Suppose the functions $F(x)$ and $G(x)$ satisfying $$F(x)=f(x)-\frac{1}{f(x)}$$ $$G(x)=f(x)+\frac{1}{f(x)}$$ such that $F'(x)=(G\circ G)(x)$, with initial condition $f(\frac{\pi}{4})=1$ is given. Find $f(x)$.
I have attempted $F(x)+G(x)=2f(x)$, and try to relate functions $F(x)$ and $G(x)$, but stuck in the composite function $(G\circ G)(x)$. Taking integration for $F'(x)$ and $(G\circ G)(x)$ on both sides with respect to $x$ or $F(x)$ do not help that much. Any clue?
On
Here is a very unfinished attempt, but the last differential equation in $G$ may (or may not) be helpful. Here, I put my trust on the OP's interpretation that $G^2(x)$ means $(G\circ G)(x)$.

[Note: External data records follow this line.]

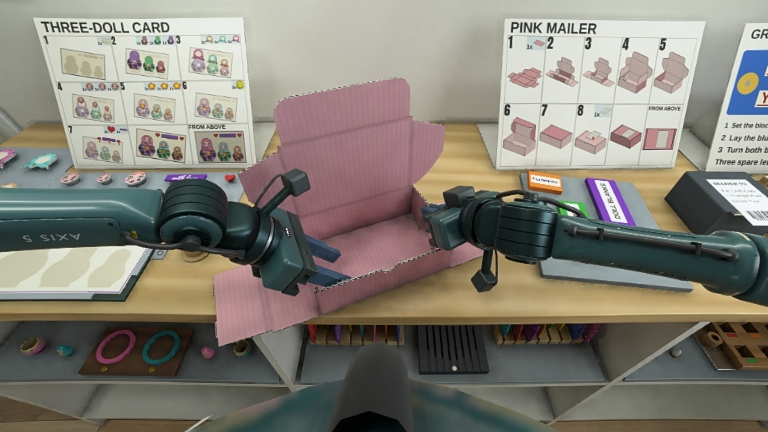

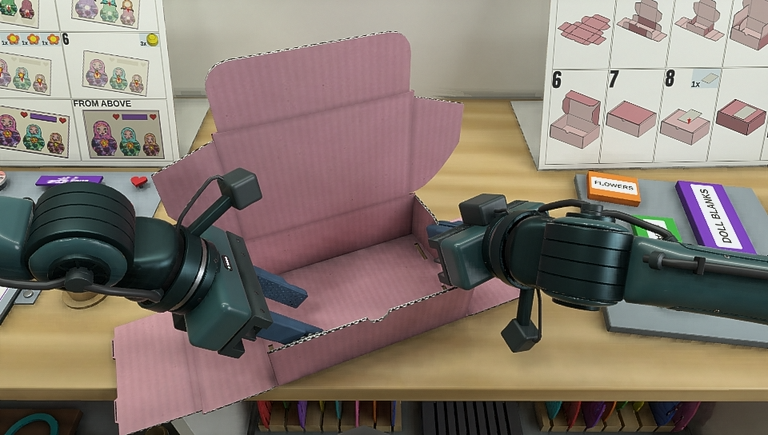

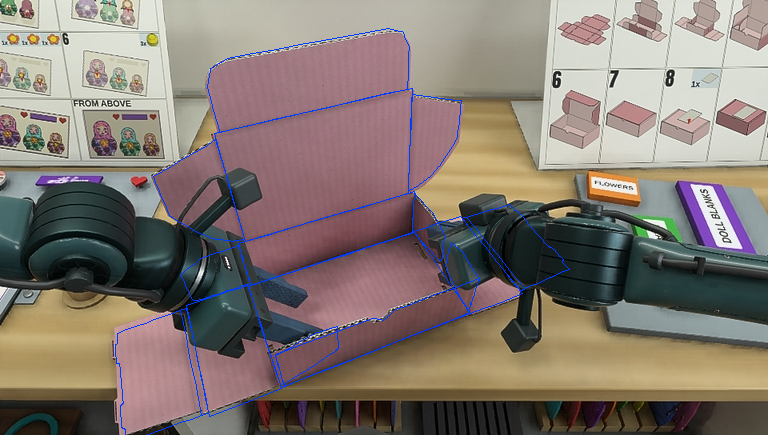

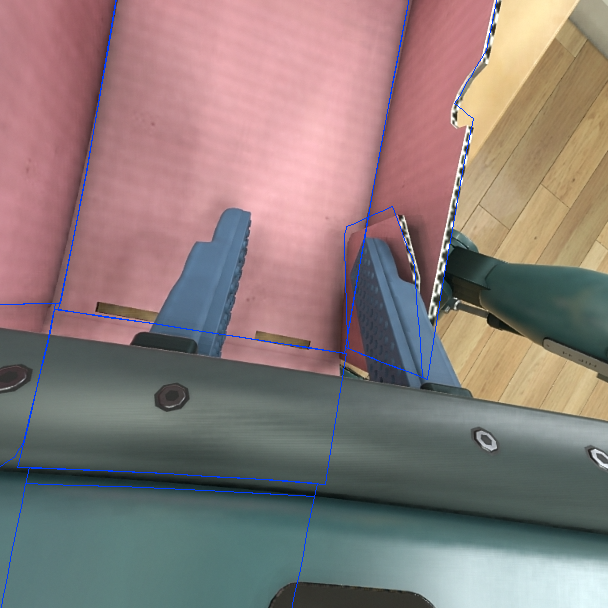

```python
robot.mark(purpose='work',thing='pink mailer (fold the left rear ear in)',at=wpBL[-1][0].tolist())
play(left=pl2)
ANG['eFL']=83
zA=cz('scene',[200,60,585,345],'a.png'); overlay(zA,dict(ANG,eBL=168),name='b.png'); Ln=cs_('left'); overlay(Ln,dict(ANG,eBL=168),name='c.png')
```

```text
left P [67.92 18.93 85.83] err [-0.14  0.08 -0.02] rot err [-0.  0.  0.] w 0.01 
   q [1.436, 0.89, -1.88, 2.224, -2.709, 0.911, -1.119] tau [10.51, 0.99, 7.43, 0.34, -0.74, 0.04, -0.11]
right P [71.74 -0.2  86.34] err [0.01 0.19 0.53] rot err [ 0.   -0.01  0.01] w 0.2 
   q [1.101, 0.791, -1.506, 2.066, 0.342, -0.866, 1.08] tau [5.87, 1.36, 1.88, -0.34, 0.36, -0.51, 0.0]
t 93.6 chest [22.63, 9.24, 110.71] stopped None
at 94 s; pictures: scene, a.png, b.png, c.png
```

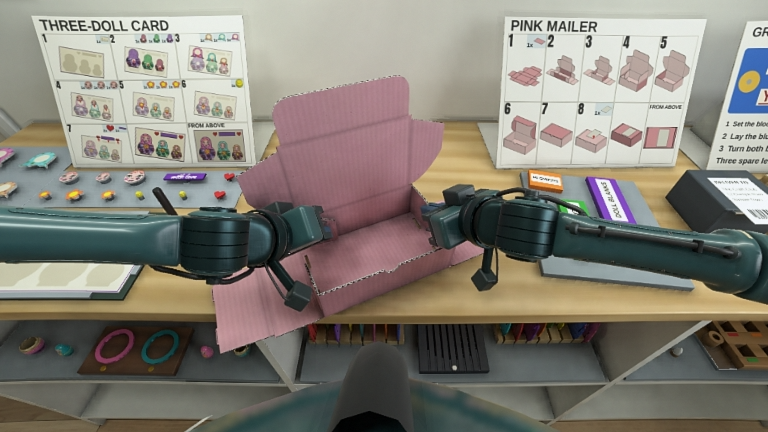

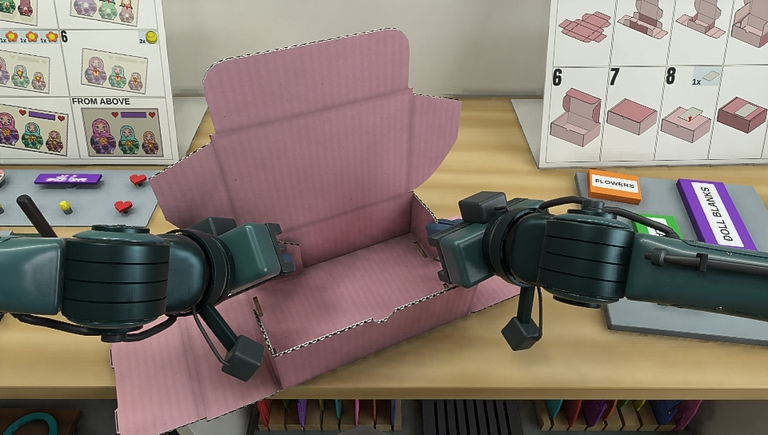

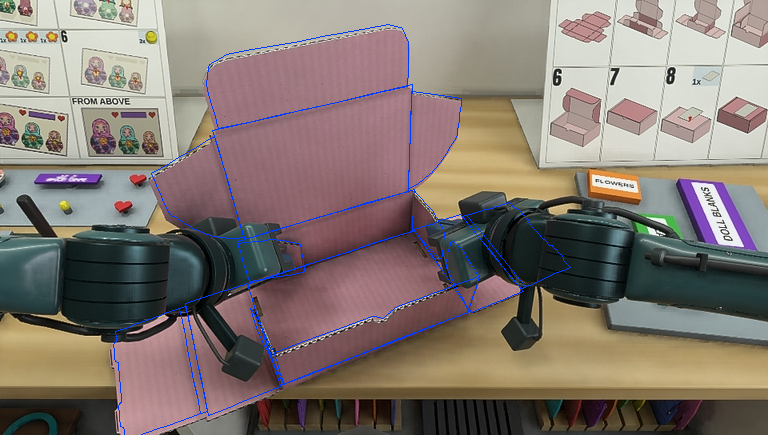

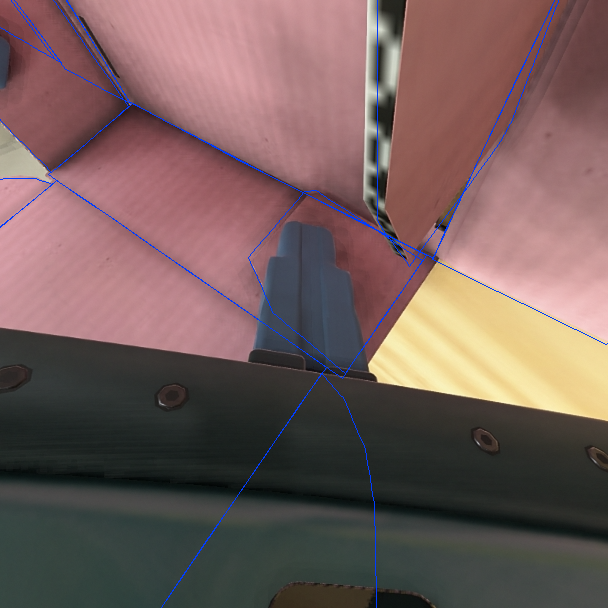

Note that $$(G\circ G)(x)=F'(x)=\left(1+\frac{1}{\big(f(x)\big)^2}\right)\,f'(x)=G(x)\,\frac{f'(x)}{f(x)}\,.$$ We then have $$\frac{f'(x)}{f(x)}=\frac{(G\circ G)(x)}{G(x)}\,.$$ Similarly, observe that $$G'(x)=\left(1-\frac{1}{\big(f(x)\big)^2}\right)\,f'(x)=F(x)\,\frac{f'(x)}{f(x)}=F(x)\,\left(\frac{(G\circ G)(x)}{G(x)}\right)\,.$$ Therefore, $$F(x)=\frac{G(x)\,G'(x)}{(G\circ G)(x)}\,.$$ Taking derivative, we get $$(G\circ G)(x)=F'(x)=\frac{\big(G'(x)\big)^2+G(x)\,G''(x)}{(G\circ G)(x)}-\frac{G(x)\,G'(x)}{\big((G\circ G)(x)\big)^2}\,G'\big(G(x)\big)\,G'(x)\,.$$ Consequently, $$(G\circ G)(x)\,\big(G'(x)\big)^2+(G\circ G)(x)\,G(x)\,G''(x)=G(x)\,\big(G'(x)\big)^2\,G'\big(G(x)\big)+\big((G\circ G)(x)\big)^3\,,$$ with $G\left(\dfrac{\pi}{4}\right)=2$ and $G'\left(\dfrac{\pi}{4}\right)=0$. Well, this looks hopeless.
Assuming $G^2(x)=(G(x))^2,$ that is, ordinary multiplication, which was the original question's notation, we have that \begin{align*} F'&=f'-\frac{-f'}{f^2}=\frac{f'(1+f^2)}{f^2}, \; \text{and} \\ G^2&=f^2+2+\frac{1}{f^2}. \end{align*} Then $$\frac{f'(1+f^2)}{f^2}=f^2+2+\frac{1}{f^2},$$ or $$f'(1+f^2)=f^4+2f^2+1=(1+f^2)^2;$$ and therefore $$f'=1+f^2,$$ which is separable.